Those members of a breed with qualities most suited to a location will
survive and dominate. Mutation is the idea that actual changes are made in genes
themselves for many different reasons. After a period of time, the gene
pool of a later generation may therefore differ from the original gene
pool. Lecky noted this in animals he observed in Jamaica where some cattle
showed significant improvements after a period of 20 years.
By the
early 1950s, Lecky saw his ideas realized and the first examples of
genetically bred cattle, named Jamaica Hope, were ready. They were a
combination of the British Jersey cow (small, and light feeding) with the
Holstein (heavy milk producers) and the Indian Sahiwal breed (disease
resistant and adapted to the tropics). The Jamaica Hope could produce up
to an average of 12 litres of milk a day 3 times that produced by
other cattle on the island. Lecky's work revolutionized the Jamaican dairy
industry and indeed the dairy industry around the world. Scientists from
many different countries flocked to Jamaica to see what he had done.

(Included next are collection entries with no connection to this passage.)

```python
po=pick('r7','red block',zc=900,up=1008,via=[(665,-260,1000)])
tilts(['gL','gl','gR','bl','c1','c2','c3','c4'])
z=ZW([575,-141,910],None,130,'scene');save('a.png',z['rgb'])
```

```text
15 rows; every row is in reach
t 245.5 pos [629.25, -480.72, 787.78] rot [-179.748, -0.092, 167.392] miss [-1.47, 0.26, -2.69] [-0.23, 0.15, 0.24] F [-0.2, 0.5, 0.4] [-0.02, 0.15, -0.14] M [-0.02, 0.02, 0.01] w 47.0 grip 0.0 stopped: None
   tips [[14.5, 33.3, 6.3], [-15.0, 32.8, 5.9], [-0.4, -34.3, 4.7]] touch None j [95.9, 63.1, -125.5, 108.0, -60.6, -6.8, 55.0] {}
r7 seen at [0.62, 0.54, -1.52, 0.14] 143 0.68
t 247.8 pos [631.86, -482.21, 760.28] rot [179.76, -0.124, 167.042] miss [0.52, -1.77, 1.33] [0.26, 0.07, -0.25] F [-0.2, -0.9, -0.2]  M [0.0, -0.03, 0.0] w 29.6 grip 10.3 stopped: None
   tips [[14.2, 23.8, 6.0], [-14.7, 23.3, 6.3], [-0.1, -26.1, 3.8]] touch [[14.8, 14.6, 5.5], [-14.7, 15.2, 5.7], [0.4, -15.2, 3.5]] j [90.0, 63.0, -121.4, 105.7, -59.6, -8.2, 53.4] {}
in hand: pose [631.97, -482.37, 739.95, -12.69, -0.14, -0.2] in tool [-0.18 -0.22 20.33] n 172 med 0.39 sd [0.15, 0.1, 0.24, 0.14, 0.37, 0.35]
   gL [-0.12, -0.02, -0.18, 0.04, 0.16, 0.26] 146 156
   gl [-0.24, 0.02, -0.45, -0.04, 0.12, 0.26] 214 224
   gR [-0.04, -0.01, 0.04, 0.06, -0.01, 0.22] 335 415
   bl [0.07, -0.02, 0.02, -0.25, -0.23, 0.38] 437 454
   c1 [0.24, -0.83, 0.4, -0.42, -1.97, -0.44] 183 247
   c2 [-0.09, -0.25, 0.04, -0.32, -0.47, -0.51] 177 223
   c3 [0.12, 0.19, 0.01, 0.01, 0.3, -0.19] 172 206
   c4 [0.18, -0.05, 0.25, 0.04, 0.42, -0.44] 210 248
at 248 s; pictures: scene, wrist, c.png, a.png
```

Lecky's work impacted on the development of cattle in many tropical
countries.
THE JAMAICA RED Not satisfied with the Jamaica
Hope, mainly a producer of milk, Lecky turned his attention to creating a
Jamaican breed able to produce meat. He worked with cattle farmers and
looked carefully at Indian cattle. He selected from amongst a few breeds
of Indian cattle that had been brought into the island and created a new
breed known as the Jamaica Brahman, which has since become popular also in
Latin America. Farmers had noted that the imported English Red cattle,
which had not proved resistant to ticks and tropical disease, when bred
with the Jamaica Brahman, produced cattle of top quality beef. This breed
became known as the Jamaica Red the main meat-producing cattle on
the island.
THE JAMAICA BLACK Still not satisfied, Lecky
decided to focus on cattle who could live in the cooler areas of the
island where other breeds were unable to thrive. He bred the black
Aberdeen Angus from Scotland, well adapted to cool temperatures, with the
Jamaica Brahmans to produce a small, black cattle called the Jamaica
Black. Yet, even though some claim it has the best quality of beef on the
island, the Jamaica Black proved to be the most difficult breed to care
for. Not surprisingly, it did not prove to be as popular as its two
predecessors, the Jamaica Hope and the Jamaica Red, among cattle farmers.
Dr. Lecky
retired from government service in 1965, but remained available as a
consultant until close to his death in 1994. Indeed he was at work at his
beloved Bodles Research Station until a week before his death, having
dedicated over 60 years of his life to the development of Jamaican
livestock. Prior to his passing, Dr. T.P. Lecky received Jamaica's highest
civilian honour, the Order of Merit, for creating new breeds based on
foreign cattle that reproduce on their own without acting like cross
breeds or hybrids. He also received the Norman Manley Award for
excellence. A countryman at heart, Lecky took greatest consolation from
knowing he had helped small farmers like his parents improve their lot. He
is remembered as the father of the Jamaican Dairy Industry.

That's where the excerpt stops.